Take Joachim Smith, who has engaged himself in a search for Orange County roots with the fervor of a born again Pre-Raphaelite. Formerly swapping his identity of Vic Smith, modern abstractionist, for that of Joachim Smith, botanical and biological illustrator, he has now organized a group show called “A Sense of Place” that includes his own sparkling records of wildlife around his Carbon Canyon home along with work by other Southern California artists who depict local landscape, use indigenous materials or otherwise seem to be at least vaguely in sympathy with his idealism.
It’s an odd assortment--from technically fine but otherwise ordinary land and cityscapes to Connie Zehr’s airborne, life-size dolphin (extracted from a multipart installation) and Tom Holste’s intriguing display of rocks and rock drawings that allude to ancient sculptures of human heads. Though the quality of the art is high, the premise of the show is such a can of worms that it’s hard to see the work without slipping on the words that ooze out of the catalogue. What we have here is a modern-day messiah trying to turn personal conviction into an art movement. It doesn’t work. Though the artists are variously attuned to nature, their art doesn’t hang together; it’s only camping out at a spiritual retreat.

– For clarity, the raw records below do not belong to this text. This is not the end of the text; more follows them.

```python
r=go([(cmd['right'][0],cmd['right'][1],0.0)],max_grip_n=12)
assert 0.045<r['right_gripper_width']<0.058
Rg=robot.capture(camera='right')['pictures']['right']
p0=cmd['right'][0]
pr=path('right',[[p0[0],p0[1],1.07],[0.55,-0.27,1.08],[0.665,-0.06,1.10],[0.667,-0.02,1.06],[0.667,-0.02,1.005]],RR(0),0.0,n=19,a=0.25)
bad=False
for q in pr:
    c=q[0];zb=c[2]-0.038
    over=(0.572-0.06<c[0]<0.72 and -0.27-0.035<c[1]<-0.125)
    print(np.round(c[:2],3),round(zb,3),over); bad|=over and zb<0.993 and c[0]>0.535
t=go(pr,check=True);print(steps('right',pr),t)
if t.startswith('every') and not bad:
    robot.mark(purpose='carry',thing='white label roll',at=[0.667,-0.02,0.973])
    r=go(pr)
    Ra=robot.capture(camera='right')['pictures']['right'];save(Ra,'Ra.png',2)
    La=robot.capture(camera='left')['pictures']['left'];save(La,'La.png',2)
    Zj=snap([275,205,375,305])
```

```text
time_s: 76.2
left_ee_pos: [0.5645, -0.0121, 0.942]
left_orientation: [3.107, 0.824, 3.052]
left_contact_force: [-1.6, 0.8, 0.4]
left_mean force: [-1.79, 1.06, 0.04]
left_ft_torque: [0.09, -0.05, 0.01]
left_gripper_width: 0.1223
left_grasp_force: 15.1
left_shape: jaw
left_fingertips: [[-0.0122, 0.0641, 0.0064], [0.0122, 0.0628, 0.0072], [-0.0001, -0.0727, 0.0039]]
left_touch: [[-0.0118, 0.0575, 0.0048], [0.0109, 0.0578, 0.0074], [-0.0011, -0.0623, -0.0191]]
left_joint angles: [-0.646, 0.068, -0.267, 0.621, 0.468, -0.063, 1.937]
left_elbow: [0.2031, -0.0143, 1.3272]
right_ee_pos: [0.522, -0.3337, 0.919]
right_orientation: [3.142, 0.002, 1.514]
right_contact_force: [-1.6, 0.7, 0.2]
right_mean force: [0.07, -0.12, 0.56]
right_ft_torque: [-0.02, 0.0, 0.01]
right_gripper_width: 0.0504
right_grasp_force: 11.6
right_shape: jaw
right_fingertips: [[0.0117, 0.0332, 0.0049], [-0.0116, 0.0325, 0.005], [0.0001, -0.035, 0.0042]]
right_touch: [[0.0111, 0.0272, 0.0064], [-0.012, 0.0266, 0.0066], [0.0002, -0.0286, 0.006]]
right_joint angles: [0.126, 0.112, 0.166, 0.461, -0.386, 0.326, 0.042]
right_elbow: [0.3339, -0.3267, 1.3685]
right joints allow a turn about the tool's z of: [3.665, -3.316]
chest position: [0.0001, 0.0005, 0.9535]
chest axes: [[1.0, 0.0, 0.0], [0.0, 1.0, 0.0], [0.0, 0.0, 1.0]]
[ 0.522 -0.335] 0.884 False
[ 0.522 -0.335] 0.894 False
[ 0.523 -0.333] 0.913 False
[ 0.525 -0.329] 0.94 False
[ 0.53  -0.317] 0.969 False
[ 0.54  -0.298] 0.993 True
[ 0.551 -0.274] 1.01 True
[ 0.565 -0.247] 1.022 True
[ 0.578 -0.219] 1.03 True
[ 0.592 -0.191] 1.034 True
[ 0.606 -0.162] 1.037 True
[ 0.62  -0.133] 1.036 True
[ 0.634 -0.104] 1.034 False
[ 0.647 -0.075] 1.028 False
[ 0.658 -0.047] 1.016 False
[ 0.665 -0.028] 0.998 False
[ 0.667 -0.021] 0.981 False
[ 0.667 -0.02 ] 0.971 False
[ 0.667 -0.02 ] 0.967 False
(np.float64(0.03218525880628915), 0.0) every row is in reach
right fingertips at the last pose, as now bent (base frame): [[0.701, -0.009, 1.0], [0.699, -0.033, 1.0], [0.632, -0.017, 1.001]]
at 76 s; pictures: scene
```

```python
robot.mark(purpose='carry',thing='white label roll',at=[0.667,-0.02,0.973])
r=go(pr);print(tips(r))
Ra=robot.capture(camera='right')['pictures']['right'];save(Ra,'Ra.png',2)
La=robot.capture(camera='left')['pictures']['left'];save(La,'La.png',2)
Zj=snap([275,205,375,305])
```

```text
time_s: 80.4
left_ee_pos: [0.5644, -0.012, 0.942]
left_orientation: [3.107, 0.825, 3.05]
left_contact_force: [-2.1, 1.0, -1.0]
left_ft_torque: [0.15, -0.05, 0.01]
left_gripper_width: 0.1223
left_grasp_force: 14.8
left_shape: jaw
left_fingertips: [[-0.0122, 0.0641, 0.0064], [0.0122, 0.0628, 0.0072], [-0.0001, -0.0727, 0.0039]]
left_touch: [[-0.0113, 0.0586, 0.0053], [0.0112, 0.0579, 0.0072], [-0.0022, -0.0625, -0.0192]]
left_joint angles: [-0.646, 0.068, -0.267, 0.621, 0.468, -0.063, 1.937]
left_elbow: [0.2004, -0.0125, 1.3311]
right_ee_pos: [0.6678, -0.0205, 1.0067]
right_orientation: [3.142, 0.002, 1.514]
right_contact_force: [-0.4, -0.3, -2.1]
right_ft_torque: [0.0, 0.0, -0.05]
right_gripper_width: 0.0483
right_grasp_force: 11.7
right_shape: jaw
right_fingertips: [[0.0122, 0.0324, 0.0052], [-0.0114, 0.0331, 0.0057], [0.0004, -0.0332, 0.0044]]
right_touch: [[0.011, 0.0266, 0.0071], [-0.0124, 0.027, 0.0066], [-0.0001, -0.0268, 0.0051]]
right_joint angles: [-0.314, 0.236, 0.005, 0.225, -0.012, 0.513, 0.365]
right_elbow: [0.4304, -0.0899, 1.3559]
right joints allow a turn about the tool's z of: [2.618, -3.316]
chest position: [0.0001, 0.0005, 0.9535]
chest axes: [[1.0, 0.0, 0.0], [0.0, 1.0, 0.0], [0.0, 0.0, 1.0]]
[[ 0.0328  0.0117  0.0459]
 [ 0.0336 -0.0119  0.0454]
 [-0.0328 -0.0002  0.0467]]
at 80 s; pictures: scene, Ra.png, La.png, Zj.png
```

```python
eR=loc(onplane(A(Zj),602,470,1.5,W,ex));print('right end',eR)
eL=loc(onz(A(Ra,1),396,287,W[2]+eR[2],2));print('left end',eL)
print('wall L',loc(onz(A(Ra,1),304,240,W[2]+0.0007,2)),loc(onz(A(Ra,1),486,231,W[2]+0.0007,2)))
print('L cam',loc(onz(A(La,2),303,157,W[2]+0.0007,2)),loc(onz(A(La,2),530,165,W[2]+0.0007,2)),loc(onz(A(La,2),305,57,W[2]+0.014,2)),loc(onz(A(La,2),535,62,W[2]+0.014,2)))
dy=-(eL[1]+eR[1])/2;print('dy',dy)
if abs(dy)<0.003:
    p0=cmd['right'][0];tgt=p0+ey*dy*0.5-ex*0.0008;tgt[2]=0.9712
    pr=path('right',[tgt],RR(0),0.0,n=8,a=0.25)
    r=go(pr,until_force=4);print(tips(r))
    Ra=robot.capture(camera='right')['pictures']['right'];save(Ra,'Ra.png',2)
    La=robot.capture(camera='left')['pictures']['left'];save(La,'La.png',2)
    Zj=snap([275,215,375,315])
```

Nonetheless, there’s something appealing about this endeavor: We all want to re-create ourselves and go back to nature at some time or other and we admire anyone with the courage to do so. But the romance is also self-serving, and the show finally rings quite hollow. This isn’t the ‘60s, the hippies have moved into corporate positions and the exhibition isn’t staged in an idyllic, natural setting. “A Sense of Place” simply occupies space in a frame-shop/poster gallery that’s lodged in an anonymous shopping center on a busy suburban boulevard. (Art Angles Gallery, 3411 E. Chapman Ave., Orange, to April 17.)